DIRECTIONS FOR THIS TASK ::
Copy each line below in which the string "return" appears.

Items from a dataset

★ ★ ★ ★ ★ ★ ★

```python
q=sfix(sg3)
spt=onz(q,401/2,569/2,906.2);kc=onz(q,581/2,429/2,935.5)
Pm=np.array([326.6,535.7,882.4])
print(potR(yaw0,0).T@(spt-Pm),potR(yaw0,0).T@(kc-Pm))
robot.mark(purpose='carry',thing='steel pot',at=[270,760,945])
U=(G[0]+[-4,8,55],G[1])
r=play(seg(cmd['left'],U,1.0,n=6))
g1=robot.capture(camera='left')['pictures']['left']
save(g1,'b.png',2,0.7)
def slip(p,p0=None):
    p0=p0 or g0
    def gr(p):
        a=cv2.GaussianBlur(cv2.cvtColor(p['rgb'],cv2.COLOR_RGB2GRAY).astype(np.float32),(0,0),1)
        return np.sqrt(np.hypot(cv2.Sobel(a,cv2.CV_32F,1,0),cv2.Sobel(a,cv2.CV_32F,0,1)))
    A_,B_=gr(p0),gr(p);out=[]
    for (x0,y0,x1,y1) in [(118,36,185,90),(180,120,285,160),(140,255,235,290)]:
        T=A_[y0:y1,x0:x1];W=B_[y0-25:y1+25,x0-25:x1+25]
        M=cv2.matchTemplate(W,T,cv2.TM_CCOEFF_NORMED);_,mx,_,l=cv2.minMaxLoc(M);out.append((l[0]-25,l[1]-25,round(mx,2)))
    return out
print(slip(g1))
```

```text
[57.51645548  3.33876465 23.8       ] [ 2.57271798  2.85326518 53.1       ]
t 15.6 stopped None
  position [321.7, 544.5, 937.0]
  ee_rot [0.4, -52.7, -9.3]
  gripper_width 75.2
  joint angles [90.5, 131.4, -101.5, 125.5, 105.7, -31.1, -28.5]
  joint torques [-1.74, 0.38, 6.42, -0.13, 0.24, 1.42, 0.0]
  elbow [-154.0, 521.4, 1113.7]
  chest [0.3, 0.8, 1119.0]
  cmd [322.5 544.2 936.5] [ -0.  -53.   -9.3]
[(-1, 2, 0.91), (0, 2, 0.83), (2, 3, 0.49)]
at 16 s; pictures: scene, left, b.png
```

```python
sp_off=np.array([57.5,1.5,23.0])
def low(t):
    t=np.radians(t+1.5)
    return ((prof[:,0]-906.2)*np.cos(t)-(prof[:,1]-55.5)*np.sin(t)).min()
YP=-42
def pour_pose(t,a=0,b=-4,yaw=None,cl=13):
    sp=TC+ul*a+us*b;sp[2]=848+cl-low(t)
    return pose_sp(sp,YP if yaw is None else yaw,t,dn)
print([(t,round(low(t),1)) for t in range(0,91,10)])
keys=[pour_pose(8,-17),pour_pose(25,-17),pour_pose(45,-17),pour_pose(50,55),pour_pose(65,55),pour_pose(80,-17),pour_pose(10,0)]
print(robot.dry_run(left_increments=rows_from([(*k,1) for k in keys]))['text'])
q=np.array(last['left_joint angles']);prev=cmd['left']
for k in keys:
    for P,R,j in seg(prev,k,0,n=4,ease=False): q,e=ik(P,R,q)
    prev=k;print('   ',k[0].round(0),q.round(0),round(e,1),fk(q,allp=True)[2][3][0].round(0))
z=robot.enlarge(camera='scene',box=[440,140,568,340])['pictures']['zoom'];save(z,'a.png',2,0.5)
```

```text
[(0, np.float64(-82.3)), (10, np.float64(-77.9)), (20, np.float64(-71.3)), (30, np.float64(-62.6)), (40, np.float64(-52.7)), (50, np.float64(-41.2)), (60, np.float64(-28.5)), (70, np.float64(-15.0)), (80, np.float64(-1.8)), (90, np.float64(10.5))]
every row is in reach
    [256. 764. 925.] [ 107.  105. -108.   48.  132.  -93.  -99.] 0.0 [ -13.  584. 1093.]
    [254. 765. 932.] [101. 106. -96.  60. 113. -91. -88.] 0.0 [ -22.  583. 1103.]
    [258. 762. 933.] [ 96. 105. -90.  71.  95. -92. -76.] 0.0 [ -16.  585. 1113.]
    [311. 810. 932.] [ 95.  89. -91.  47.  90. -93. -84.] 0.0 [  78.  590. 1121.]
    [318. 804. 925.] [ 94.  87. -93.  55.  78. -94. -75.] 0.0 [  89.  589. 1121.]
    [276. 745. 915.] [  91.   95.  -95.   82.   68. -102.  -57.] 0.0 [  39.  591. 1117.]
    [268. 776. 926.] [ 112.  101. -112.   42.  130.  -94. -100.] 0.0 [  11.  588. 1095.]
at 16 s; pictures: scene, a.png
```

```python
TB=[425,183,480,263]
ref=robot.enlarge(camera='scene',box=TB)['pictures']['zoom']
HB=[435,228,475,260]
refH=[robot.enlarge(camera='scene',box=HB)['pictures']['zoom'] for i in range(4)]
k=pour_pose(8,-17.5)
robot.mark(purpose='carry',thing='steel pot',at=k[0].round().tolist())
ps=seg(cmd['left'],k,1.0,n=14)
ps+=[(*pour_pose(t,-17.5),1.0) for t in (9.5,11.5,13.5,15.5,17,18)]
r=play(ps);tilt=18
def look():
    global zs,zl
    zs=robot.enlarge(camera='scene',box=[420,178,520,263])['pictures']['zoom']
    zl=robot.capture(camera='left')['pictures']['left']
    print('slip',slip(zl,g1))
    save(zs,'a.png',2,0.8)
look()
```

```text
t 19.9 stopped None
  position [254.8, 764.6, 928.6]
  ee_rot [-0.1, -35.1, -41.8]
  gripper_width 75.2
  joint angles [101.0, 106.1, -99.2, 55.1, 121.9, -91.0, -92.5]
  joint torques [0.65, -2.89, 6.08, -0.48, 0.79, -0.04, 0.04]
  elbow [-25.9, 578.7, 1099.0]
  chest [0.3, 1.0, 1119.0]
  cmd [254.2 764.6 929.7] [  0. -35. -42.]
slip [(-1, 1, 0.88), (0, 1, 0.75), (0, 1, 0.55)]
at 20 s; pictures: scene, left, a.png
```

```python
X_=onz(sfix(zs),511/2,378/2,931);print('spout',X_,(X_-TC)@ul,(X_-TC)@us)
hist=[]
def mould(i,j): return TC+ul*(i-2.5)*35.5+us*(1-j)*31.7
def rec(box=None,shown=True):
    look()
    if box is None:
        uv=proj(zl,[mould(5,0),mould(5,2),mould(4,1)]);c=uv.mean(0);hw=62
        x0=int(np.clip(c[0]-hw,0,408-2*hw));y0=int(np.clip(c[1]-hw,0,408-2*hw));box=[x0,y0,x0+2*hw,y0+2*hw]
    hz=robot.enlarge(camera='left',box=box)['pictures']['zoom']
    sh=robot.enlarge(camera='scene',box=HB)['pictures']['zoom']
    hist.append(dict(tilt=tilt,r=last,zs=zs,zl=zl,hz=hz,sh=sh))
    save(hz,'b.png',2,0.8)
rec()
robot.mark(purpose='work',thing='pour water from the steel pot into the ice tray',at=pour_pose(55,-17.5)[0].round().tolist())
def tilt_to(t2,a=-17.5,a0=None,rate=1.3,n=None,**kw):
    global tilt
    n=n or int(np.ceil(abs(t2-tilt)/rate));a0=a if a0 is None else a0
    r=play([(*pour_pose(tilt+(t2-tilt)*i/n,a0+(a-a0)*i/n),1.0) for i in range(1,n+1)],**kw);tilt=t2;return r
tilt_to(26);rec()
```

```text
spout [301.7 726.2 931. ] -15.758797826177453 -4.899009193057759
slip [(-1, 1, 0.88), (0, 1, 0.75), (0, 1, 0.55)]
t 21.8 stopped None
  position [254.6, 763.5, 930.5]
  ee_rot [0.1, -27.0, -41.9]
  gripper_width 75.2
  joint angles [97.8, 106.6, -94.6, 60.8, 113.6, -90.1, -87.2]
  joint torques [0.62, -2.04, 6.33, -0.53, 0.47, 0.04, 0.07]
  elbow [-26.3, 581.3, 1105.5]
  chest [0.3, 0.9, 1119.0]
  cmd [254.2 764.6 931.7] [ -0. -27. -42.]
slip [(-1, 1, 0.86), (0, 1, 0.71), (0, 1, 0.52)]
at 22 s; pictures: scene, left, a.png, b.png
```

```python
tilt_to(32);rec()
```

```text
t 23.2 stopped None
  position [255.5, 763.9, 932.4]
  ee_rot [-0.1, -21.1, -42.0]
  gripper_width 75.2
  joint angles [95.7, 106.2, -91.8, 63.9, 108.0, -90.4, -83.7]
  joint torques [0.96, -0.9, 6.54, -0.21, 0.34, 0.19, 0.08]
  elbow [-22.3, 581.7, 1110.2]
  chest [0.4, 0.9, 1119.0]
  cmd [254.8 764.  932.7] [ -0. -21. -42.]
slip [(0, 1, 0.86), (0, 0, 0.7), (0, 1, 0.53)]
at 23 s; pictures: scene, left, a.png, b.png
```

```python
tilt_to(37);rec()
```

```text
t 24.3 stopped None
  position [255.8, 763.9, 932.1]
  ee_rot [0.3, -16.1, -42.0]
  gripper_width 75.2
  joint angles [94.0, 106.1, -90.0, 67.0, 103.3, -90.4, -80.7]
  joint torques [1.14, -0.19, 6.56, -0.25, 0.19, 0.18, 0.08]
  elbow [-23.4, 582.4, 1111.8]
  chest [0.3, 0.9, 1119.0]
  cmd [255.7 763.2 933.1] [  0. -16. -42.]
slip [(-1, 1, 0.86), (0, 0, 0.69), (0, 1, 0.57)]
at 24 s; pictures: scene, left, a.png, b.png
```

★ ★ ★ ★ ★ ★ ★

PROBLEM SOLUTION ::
        return np.sqrt(np.hypot(cv2.Sobel(a,cv2.CV_32F,1,0),cv2.Sobel(a,cv2.CV_32F,0,1)))
    return out
    return ((prof[:,0]-906.2)*np.cos(t)-(prof[:,1]-55.5)*np.sin(t)).min()
    return pose_sp(sp,YP if yaw is None else yaw,t,dn)
def mould(i,j): return TC+ul*(i-2.5)*35.5+us*(1-j)*31.7
    r=play([(*pour_pose(tilt+(t2-tilt)*i/n,a0+(a-a0)*i/n),1.0) for i in range(1,n+1)],**kw);tilt=t2;return r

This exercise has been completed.